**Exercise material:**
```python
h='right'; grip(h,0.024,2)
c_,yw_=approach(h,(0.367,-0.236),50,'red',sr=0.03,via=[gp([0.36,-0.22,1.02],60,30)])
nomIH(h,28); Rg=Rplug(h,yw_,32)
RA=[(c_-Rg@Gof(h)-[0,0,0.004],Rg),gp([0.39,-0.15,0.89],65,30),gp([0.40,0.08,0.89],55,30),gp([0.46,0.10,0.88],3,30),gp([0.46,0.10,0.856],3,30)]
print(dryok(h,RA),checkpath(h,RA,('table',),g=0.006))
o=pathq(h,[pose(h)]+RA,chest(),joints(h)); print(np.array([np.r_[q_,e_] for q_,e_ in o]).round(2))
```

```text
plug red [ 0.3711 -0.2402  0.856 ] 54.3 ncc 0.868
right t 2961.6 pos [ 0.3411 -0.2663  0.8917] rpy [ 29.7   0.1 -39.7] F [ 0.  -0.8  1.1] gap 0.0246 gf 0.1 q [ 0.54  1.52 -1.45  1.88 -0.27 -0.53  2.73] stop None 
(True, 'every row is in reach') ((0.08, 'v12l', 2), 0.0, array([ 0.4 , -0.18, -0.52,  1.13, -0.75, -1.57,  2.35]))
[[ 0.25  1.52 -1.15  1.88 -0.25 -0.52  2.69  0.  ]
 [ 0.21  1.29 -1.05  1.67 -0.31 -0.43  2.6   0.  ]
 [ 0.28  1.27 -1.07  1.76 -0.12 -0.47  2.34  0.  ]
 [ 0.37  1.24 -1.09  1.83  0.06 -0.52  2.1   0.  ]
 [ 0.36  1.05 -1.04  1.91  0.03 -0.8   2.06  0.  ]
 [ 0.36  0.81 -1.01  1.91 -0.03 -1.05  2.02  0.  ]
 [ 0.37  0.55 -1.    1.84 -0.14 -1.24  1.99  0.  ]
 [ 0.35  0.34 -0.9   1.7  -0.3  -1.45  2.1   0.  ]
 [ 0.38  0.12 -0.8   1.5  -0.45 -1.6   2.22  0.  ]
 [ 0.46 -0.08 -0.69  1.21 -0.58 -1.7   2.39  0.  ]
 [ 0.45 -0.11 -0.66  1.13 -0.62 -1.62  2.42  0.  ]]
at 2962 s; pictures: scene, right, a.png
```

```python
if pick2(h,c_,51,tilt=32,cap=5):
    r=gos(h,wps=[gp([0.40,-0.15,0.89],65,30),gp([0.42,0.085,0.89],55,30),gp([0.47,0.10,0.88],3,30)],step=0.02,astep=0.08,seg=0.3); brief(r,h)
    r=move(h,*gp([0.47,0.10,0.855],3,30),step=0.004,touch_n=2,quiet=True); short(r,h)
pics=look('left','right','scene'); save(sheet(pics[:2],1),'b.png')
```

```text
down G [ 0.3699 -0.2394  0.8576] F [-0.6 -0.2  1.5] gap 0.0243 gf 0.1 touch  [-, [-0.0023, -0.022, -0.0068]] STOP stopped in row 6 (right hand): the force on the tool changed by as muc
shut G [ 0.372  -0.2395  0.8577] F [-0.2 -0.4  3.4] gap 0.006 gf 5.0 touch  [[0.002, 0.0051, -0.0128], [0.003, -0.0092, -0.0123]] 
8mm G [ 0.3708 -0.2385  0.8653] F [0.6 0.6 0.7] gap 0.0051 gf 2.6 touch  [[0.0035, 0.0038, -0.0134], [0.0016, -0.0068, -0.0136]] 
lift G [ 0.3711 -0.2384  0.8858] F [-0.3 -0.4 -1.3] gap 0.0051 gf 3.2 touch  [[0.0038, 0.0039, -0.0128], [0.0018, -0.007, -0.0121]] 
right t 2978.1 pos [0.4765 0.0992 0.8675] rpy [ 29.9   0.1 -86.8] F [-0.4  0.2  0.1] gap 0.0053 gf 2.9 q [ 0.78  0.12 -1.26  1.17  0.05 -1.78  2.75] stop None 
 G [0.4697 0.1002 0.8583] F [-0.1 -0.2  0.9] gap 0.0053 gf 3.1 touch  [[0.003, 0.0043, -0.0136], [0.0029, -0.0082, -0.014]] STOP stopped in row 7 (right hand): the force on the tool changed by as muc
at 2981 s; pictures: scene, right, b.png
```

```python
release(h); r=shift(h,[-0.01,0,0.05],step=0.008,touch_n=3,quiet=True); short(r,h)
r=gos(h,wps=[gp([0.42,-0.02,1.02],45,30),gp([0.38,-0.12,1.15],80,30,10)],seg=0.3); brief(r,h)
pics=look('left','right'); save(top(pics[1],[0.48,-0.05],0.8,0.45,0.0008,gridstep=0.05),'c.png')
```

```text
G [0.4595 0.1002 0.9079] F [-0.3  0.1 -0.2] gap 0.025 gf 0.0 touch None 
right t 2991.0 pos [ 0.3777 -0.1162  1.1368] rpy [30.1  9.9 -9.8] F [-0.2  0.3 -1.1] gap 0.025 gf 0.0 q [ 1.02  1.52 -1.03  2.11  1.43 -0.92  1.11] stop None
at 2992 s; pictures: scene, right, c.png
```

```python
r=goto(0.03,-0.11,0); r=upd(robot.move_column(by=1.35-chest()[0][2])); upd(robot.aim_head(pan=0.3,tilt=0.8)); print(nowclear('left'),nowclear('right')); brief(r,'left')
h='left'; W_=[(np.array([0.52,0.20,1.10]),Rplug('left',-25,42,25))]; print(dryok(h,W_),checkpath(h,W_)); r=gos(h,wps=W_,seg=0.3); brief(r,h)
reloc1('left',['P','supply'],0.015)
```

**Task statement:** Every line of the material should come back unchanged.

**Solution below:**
```python
h='right'; grip(h,0.024,2)
c_,yw_=approach(h,(0.367,-0.236),50,'red',sr=0.03,via=[gp([0.36,-0.22,1.02],60,30)])
nomIH(h,28); Rg=Rplug(h,yw_,32)
RA=[(c_-Rg@Gof(h)-[0,0,0.004],Rg),gp([0.39,-0.15,0.89],65,30),gp([0.40,0.08,0.89],55,30),gp([0.46,0.10,0.88],3,30),gp([0.46,0.10,0.856],3,30)]
print(dryok(h,RA),checkpath(h,RA,('table',),g=0.006))
o=pathq(h,[pose(h)]+RA,chest(),joints(h)); print(np.array([np.r_[q_,e_] for q_,e_ in o]).round(2))
```

```text
plug red [ 0.3711 -0.2402  0.856 ] 54.3 ncc 0.868
right t 2961.6 pos [ 0.3411 -0.2663  0.8917] rpy [ 29.7   0.1 -39.7] F [ 0.  -0.8  1.1] gap 0.0246 gf 0.1 q [ 0.54  1.52 -1.45  1.88 -0.27 -0.53  2.73] stop None 
(True, 'every row is in reach') ((0.08, 'v12l', 2), 0.0, array([ 0.4 , -0.18, -0.52,  1.13, -0.75, -1.57,  2.35]))
[[ 0.25  1.52 -1.15  1.88 -0.25 -0.52  2.69  0.  ]
 [ 0.21  1.29 -1.05  1.67 -0.31 -0.43  2.6   0.  ]
 [ 0.28  1.27 -1.07  1.76 -0.12 -0.47  2.34  0.  ]
 [ 0.37  1.24 -1.09  1.83  0.06 -0.52  2.1   0.  ]
 [ 0.36  1.05 -1.04  1.91  0.03 -0.8   2.06  0.  ]
 [ 0.36  0.81 -1.01  1.91 -0.03 -1.05  2.02  0.  ]
 [ 0.37  0.55 -1.    1.84 -0.14 -1.24  1.99  0.  ]
 [ 0.35  0.34 -0.9   1.7  -0.3  -1.45  2.1   0.  ]
 [ 0.38  0.12 -0.8   1.5  -0.45 -1.6   2.22  0.  ]
 [ 0.46 -0.08 -0.69  1.21 -0.58 -1.7   2.39  0.  ]
 [ 0.45 -0.11 -0.66  1.13 -0.62 -1.62  2.42  0.  ]]
at 2962 s; pictures: scene, right, a.png
```

```python
if pick2(h,c_,51,tilt=32,cap=5):
    r=gos(h,wps=[gp([0.40,-0.15,0.89],65,30),gp([0.42,0.085,0.89],55,30),gp([0.47,0.10,0.88],3,30)],step=0.02,astep=0.08,seg=0.3); brief(r,h)
    r=move(h,*gp([0.47,0.10,0.855],3,30),step=0.004,touch_n=2,quiet=True); short(r,h)
pics=look('left','right','scene'); save(sheet(pics[:2],1),'b.png')
```

```text
down G [ 0.3699 -0.2394  0.8576] F [-0.6 -0.2  1.5] gap 0.0243 gf 0.1 touch  [-, [-0.0023, -0.022, -0.0068]] STOP stopped in row 6 (right hand): the force on the tool changed by as muc
shut G [ 0.372  -0.2395  0.8577] F [-0.2 -0.4  3.4] gap 0.006 gf 5.0 touch  [[0.002, 0.0051, -0.0128], [0.003, -0.0092, -0.0123]] 
8mm G [ 0.3708 -0.2385  0.8653] F [0.6 0.6 0.7] gap 0.0051 gf 2.6 touch  [[0.0035, 0.0038, -0.0134], [0.0016, -0.0068, -0.0136]] 
lift G [ 0.3711 -0.2384  0.8858] F [-0.3 -0.4 -1.3] gap 0.0051 gf 3.2 touch  [[0.0038, 0.0039, -0.0128], [0.0018, -0.007, -0.0121]] 
right t 2978.1 pos [0.4765 0.0992 0.8675] rpy [ 29.9   0.1 -86.8] F [-0.4  0.2  0.1] gap 0.0053 gf 2.9 q [ 0.78  0.12 -1.26  1.17  0.05 -1.78  2.75] stop None 
 G [0.4697 0.1002 0.8583] F [-0.1 -0.2  0.9] gap 0.0053 gf 3.1 touch  [[0.003, 0.0043, -0.0136], [0.0029, -0.0082, -0.014]] STOP stopped in row 7 (right hand): the force on the tool changed by as muc
at 2981 s; pictures: scene, right, b.png
```

```python
release(h); r=shift(h,[-0.01,0,0.05],step=0.008,touch_n=3,quiet=True); short(r,h)
r=gos(h,wps=[gp([0.42,-0.02,1.02],45,30),gp([0.38,-0.12,1.15],80,30,10)],seg=0.3); brief(r,h)
pics=look('left','right'); save(top(pics[1],[0.48,-0.05],0.8,0.45,0.0008,gridstep=0.05),'c.png')
```

```text
G [0.4595 0.1002 0.9079] F [-0.3  0.1 -0.2] gap 0.025 gf 0.0 touch None 
right t 2991.0 pos [ 0.3777 -0.1162  1.1368] rpy [30.1  9.9 -9.8] F [-0.2  0.3 -1.1] gap 0.025 gf 0.0 q [ 1.02  1.52 -1.03  2.11  1.43 -0.92  1.11] stop None
at 2992 s; pictures: scene, right, c.png
```

```python
r=goto(0.03,-0.11,0); r=upd(robot.move_column(by=1.35-chest()[0][2])); upd(robot.aim_head(pan=0.3,tilt=0.8)); print(nowclear('left'),nowclear('right')); brief(r,'left')
h='left'; W_=[(np.array([0.52,0.20,1.10]),Rplug('left',-25,42,25))]; print(dryok(h,W_),checkpath(h,W_)); r=gos(h,wps=W_,seg=0.3); brief(r,h)
reloc1('left',['P','supply'],0.015)
```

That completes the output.